Pole and Line Sustainable Tuna Fishing in Larantuka

© Jurnasyanto Sukarno / Greenpe

May 2 was World Tuna Day, which the United Nations marked with calls to conserve the world’s most popular fish, noting its role “in sustainable development, food security, economic opportunity, and livelihoods of people around the world.” By contrast, Chicken of the Sea — one of the largest American tuna brands — used the opportunity to run a recipe contest and promote new ways to eat as much fish as the industry can sell.

Here’s what we think they should have done instead.

It’s time for leadership from Chicken of the Sea to help shift this highly destructive industry. The company has been a laggard in Greenpeace’s canned tuna ranking for its substandard policies and practices on sustainability and social responsibility. This year it once again ranked in the “failing” category, and has not yet taken the steps needed to transform the industry for the better.

Greenpeace has been pushing  Chicken of the Sea and its parent company Thai Union to change their ways since 2015. Thai Union has been implicated in numerous investigations into human rights abuse and is known for selling fish caught with destructive fishing methods. The company has recently indicated a genuine desire to change its practices and help move the industry to something more sustainable and ethical, but part of that must include a mindset shift from its brands, including Chicken of the Sea.

We cannot simply continue fishing our oceans to death — the largest industry players need to be on the frontlines fighting for change.

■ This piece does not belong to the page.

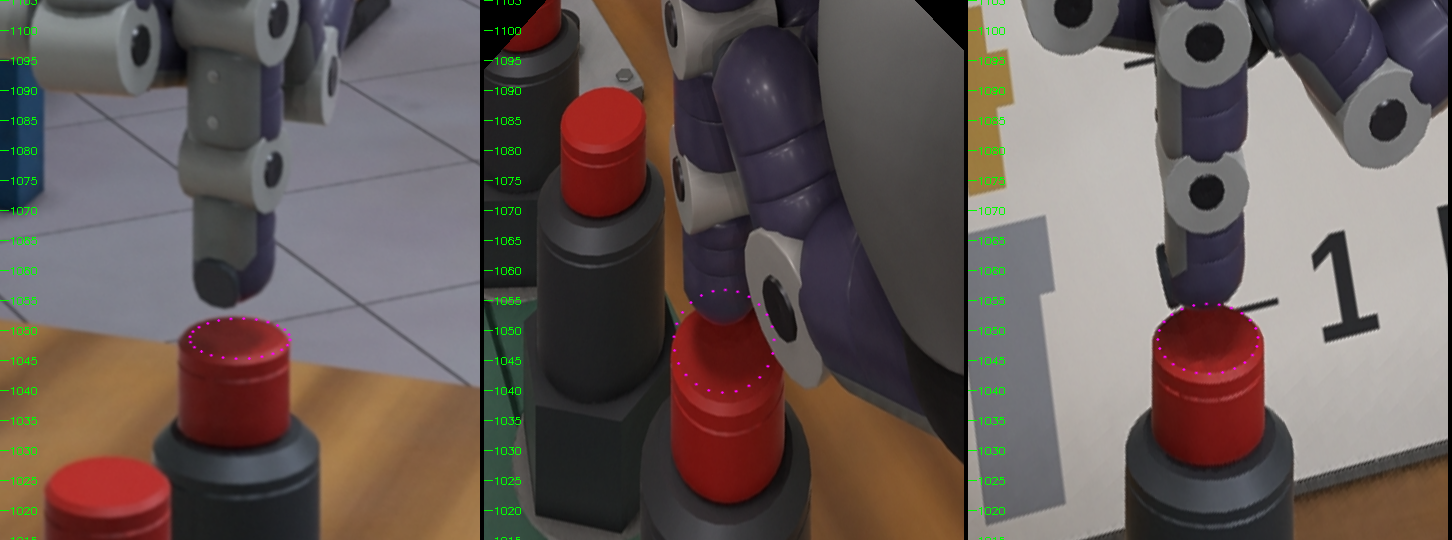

The annual global catch of tuna and tuna-like species, including mackerels and billfish, increased from roughly half a million metric tons in 1950 to a record 7.4 million metric tons in 2013. Populations of tuna and their mackerel relatives have declined, on average, by 60 percent over a half century. Today, of the 23 populations of the seven key commercial tuna species, nine are overfished and another two are likely overfished. And these figures don’t even capture all of the other marine life that is captured and killed as bycatch by the industrial tuna fishing industry.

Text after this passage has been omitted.